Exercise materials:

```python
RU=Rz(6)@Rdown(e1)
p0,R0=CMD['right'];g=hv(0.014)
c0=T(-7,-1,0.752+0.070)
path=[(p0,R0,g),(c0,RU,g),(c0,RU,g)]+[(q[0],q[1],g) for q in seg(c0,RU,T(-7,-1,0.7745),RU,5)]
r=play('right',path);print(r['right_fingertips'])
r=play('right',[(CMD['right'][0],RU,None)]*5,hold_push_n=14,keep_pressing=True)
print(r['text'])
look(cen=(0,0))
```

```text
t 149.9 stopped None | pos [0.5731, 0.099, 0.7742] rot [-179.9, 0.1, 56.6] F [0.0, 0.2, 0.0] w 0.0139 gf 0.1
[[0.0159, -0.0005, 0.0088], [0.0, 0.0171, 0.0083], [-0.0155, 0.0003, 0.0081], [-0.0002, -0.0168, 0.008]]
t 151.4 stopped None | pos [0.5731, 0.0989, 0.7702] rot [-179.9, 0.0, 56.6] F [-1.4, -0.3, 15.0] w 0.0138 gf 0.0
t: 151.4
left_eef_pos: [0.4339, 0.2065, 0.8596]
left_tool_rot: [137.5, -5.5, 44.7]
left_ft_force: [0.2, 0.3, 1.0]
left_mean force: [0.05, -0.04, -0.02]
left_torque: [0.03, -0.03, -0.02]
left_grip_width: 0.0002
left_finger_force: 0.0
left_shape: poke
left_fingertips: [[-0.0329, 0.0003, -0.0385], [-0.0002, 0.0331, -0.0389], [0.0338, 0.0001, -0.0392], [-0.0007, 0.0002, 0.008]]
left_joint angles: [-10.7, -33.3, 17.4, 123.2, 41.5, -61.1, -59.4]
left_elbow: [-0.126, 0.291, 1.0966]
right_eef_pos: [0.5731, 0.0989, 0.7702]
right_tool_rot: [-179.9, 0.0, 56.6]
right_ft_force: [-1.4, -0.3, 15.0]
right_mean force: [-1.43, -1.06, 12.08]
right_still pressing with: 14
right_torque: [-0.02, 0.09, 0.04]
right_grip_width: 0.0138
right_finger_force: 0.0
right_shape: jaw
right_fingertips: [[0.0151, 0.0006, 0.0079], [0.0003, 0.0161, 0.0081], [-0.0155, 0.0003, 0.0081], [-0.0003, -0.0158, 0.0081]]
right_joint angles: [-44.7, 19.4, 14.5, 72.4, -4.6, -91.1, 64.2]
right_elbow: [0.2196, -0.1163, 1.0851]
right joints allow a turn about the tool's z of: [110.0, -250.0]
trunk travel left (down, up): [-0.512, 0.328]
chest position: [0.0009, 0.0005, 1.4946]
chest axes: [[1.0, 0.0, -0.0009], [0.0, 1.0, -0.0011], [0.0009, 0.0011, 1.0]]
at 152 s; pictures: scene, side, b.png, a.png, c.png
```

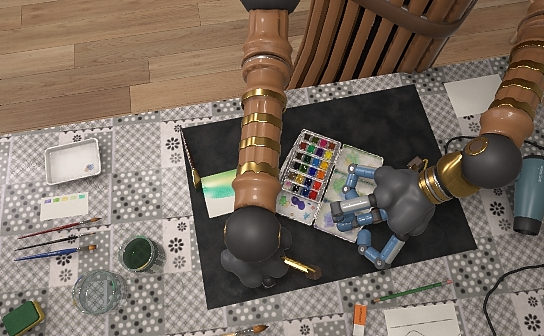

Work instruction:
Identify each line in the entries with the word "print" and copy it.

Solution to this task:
r=play('right',path);print(r['right_fingertips'])
print(r['text'])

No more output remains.